Dr. Mark Gerstein is the Albert L Williams Professor of Biomedical Informatics and Professor of Molecular Biophysics & Biochemistry, Computer Science, and Statistics & Data Science at Yale University, where he has established himself as a leading figure in biomedical data science. After earning his A.B. in physics from Harvard University in 1989, he completed his doctorate in theoretical chemistry and biophysics at Cambridge University in 1993, followed by postdoctoral research in bioinformatics at Stanford University from 1993 to 1996. He joined Yale's faculty in 1997 as an assistant professor and in 2003 assumed the role of co-director of the Yale Computational Biology and Bioinformatics Program, building one of the most influential research groups in computational genomics. His career trajectory demonstrates a remarkable transition from theoretical chemistry to becoming a central figure in the genomic revolution through computational approaches.

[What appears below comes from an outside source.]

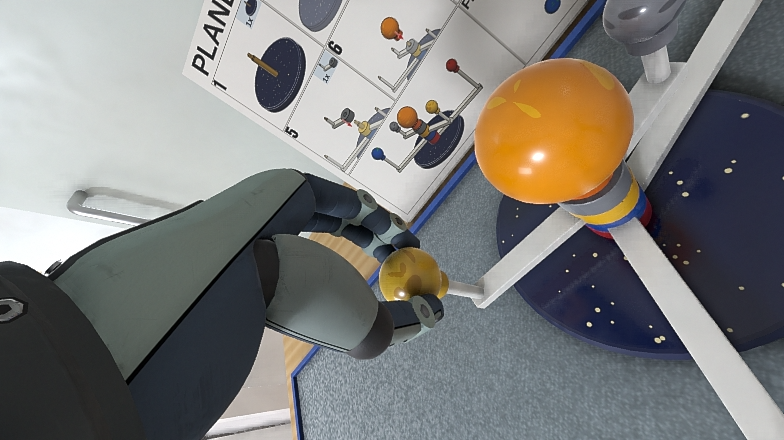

Dr. Gerstein's pioneering research has profoundly shaped biomedical data science, with over 700 publications and an H-index exceeding 200, reflecting his substantial scholarly impact across multiple disciplines. His work spans machine learning applications for genomic analysis, macromolecular simulation techniques, comprehensive human genome annotation, disease genomics, and innovative approaches to genomic privacy protection. As a key contributor to major scientific consortia including ENCODE, modENCODE, 1000 Genomes Project, Brainspan, and DOE Kbase, his methodological frameworks have become foundational to modern genomic research. His highest-impact publications in premier journals such as Science, Nature, and Cell have established new paradigms for interpreting biological data through computational lenses, particularly in understanding how genetic variations influence human disease.

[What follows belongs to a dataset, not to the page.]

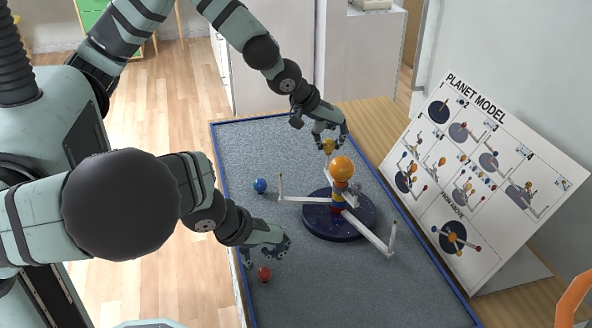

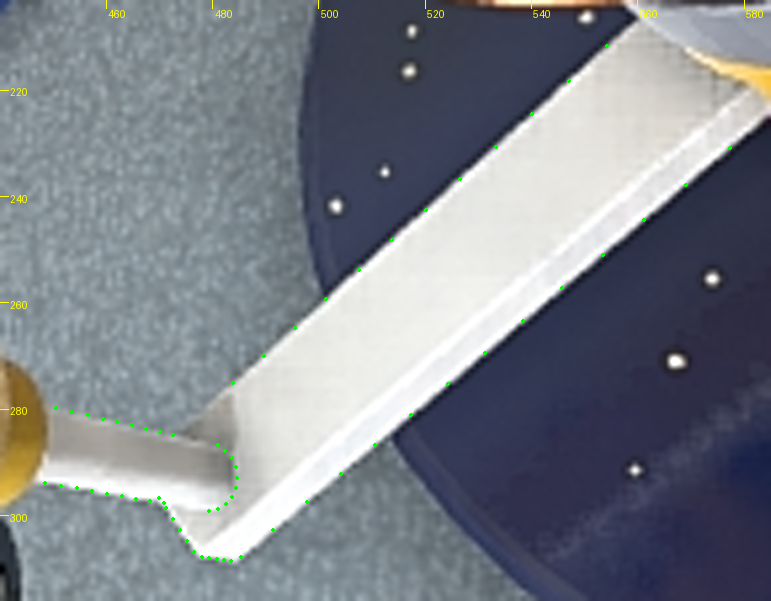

Recognized as a leader in his field, Dr. Gerstein received the ISCB Accomplishments by a Senior Scientist Award in 2023 and was named a Fellow of the International Society for Computational Biology in 2015, joining the ranks of the most influential computational biologists globally. He has mentored numerous doctoral students and postdoctoral researchers who have gone on to establish their own successful research programs, as evidenced by his extensive list of advisees across multiple institutions. His current research focuses on developing sophisticated models for variant impact assessment based on allele-specific binding, with particular attention to transcription-factor binding motifs sensitive to mutation. Looking forward, Dr. Gerstein is addressing critical challenges in biomedical research, emphasizing the importance of managing large-scale private genomic data and leveraging digital sensors to achieve more precise phenotypic characterization, thereby shaping the future trajectory of personalized medicine and genomic data science.